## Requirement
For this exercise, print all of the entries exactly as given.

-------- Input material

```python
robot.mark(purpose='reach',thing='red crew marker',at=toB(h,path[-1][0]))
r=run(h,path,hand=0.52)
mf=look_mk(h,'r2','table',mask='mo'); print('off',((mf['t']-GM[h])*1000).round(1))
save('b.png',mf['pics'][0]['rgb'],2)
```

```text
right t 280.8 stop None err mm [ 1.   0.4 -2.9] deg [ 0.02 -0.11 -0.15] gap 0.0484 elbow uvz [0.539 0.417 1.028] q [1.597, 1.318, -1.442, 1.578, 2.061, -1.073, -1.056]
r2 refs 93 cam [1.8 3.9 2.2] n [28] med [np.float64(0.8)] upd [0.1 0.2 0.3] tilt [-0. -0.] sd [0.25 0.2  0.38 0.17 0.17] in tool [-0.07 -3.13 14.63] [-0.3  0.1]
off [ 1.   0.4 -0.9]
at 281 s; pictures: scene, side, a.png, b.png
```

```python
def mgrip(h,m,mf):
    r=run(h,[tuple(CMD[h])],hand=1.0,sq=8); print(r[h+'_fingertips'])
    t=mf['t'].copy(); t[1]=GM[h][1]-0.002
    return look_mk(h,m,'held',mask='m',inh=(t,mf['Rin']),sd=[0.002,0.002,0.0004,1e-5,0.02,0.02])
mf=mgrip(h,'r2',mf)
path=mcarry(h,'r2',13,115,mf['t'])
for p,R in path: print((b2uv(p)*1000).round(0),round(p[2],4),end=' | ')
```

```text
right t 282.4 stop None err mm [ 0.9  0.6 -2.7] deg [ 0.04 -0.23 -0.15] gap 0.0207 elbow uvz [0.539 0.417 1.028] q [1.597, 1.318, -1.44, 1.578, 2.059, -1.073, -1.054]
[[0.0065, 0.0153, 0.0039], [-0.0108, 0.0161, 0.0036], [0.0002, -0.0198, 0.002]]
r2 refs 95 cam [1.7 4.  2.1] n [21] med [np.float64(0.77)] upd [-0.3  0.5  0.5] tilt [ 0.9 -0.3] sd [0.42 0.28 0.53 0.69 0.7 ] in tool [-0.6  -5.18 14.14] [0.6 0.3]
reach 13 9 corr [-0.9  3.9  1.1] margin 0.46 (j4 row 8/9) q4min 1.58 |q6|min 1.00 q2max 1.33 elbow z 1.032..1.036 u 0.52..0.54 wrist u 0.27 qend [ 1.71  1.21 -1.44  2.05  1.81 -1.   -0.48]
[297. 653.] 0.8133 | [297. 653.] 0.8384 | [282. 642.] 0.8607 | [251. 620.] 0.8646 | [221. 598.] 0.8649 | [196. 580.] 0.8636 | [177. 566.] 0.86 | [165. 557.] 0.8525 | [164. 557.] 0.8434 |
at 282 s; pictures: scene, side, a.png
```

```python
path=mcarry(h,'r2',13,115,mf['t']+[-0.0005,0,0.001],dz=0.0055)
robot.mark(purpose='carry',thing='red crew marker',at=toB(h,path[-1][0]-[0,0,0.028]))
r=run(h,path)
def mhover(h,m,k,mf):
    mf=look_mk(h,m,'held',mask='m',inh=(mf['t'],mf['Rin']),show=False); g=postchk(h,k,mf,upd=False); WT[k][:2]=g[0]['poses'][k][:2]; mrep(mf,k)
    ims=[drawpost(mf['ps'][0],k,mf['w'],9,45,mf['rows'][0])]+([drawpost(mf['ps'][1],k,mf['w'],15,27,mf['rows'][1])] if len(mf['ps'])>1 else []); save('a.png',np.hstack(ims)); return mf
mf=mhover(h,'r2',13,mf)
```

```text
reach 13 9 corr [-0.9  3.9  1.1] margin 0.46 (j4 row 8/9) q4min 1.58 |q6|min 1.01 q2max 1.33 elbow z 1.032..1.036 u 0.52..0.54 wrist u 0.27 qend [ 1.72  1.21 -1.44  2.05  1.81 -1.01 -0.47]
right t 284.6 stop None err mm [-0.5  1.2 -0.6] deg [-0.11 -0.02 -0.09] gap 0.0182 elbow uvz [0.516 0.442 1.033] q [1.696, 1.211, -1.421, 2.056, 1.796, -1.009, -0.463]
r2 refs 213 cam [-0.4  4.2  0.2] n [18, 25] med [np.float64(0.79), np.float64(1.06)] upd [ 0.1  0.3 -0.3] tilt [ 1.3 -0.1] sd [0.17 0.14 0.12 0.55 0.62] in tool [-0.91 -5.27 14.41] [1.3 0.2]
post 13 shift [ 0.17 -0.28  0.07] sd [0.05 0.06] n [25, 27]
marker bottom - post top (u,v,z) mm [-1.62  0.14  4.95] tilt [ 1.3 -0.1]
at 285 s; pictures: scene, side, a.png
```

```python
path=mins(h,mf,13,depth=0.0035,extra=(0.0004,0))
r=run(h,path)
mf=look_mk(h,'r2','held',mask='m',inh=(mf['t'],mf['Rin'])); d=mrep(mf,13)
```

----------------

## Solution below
```python
robot.mark(purpose='reach',thing='red crew marker',at=toB(h,path[-1][0]))
r=run(h,path,hand=0.52)
mf=look_mk(h,'r2','table',mask='mo'); print('off',((mf['t']-GM[h])*1000).round(1))
save('b.png',mf['pics'][0]['rgb'],2)
```

```text
right t 280.8 stop None err mm [ 1.   0.4 -2.9] deg [ 0.02 -0.11 -0.15] gap 0.0484 elbow uvz [0.539 0.417 1.028] q [1.597, 1.318, -1.442, 1.578, 2.061, -1.073, -1.056]
r2 refs 93 cam [1.8 3.9 2.2] n [28] med [np.float64(0.8)] upd [0.1 0.2 0.3] tilt [-0. -0.] sd [0.25 0.2  0.38 0.17 0.17] in tool [-0.07 -3.13 14.63] [-0.3  0.1]
off [ 1.   0.4 -0.9]
at 281 s; pictures: scene, side, a.png, b.png
```

```python
def mgrip(h,m,mf):
    r=run(h,[tuple(CMD[h])],hand=1.0,sq=8); print(r[h+'_fingertips'])
    t=mf['t'].copy(); t[1]=GM[h][1]-0.002
    return look_mk(h,m,'held',mask='m',inh=(t,mf['Rin']),sd=[0.002,0.002,0.0004,1e-5,0.02,0.02])
mf=mgrip(h,'r2',mf)
path=mcarry(h,'r2',13,115,mf['t'])
for p,R in path: print((b2uv(p)*1000).round(0),round(p[2],4),end=' | ')
```

```text
right t 282.4 stop None err mm [ 0.9  0.6 -2.7] deg [ 0.04 -0.23 -0.15] gap 0.0207 elbow uvz [0.539 0.417 1.028] q [1.597, 1.318, -1.44, 1.578, 2.059, -1.073, -1.054]
[[0.0065, 0.0153, 0.0039], [-0.0108, 0.0161, 0.0036], [0.0002, -0.0198, 0.002]]
r2 refs 95 cam [1.7 4.  2.1] n [21] med [np.float64(0.77)] upd [-0.3  0.5  0.5] tilt [ 0.9 -0.3] sd [0.42 0.28 0.53 0.69 0.7 ] in tool [-0.6  -5.18 14.14] [0.6 0.3]
reach 13 9 corr [-0.9  3.9  1.1] margin 0.46 (j4 row 8/9) q4min 1.58 |q6|min 1.00 q2max 1.33 elbow z 1.032..1.036 u 0.52..0.54 wrist u 0.27 qend [ 1.71  1.21 -1.44  2.05  1.81 -1.   -0.48]
[297. 653.] 0.8133 | [297. 653.] 0.8384 | [282. 642.] 0.8607 | [251. 620.] 0.8646 | [221. 598.] 0.8649 | [196. 580.] 0.8636 | [177. 566.] 0.86 | [165. 557.] 0.8525 | [164. 557.] 0.8434 |
at 282 s; pictures: scene, side, a.png
```

```python
path=mcarry(h,'r2',13,115,mf['t']+[-0.0005,0,0.001],dz=0.0055)
robot.mark(purpose='carry',thing='red crew marker',at=toB(h,path[-1][0]-[0,0,0.028]))
r=run(h,path)
def mhover(h,m,k,mf):
    mf=look_mk(h,m,'held',mask='m',inh=(mf['t'],mf['Rin']),show=False); g=postchk(h,k,mf,upd=False); WT[k][:2]=g[0]['poses'][k][:2]; mrep(mf,k)
    ims=[drawpost(mf['ps'][0],k,mf['w'],9,45,mf['rows'][0])]+([drawpost(mf['ps'][1],k,mf['w'],15,27,mf['rows'][1])] if len(mf['ps'])>1 else []); save('a.png',np.hstack(ims)); return mf
mf=mhover(h,'r2',13,mf)
```

```text
reach 13 9 corr [-0.9  3.9  1.1] margin 0.46 (j4 row 8/9) q4min 1.58 |q6|min 1.01 q2max 1.33 elbow z 1.032..1.036 u 0.52..0.54 wrist u 0.27 qend [ 1.72  1.21 -1.44  2.05  1.81 -1.01 -0.47]
right t 284.6 stop None err mm [-0.5  1.2 -0.6] deg [-0.11 -0.02 -0.09] gap 0.0182 elbow uvz [0.516 0.442 1.033] q [1.696, 1.211, -1.421, 2.056, 1.796, -1.009, -0.463]
r2 refs 213 cam [-0.4  4.2  0.2] n [18, 25] med [np.float64(0.79), np.float64(1.06)] upd [ 0.1  0.3 -0.3] tilt [ 1.3 -0.1] sd [0.17 0.14 0.12 0.55 0.62] in tool [-0.91 -5.27 14.41] [1.3 0.2]
post 13 shift [ 0.17 -0.28  0.07] sd [0.05 0.06] n [25, 27]
marker bottom - post top (u,v,z) mm [-1.62  0.14  4.95] tilt [ 1.3 -0.1]
at 285 s; pictures: scene, side, a.png
```

```python
path=mins(h,mf,13,depth=0.0035,extra=(0.0004,0))
r=run(h,path)
mf=look_mk(h,'r2','held',mask='m',inh=(mf['t'],mf['Rin'])); d=mrep(mf,13)
```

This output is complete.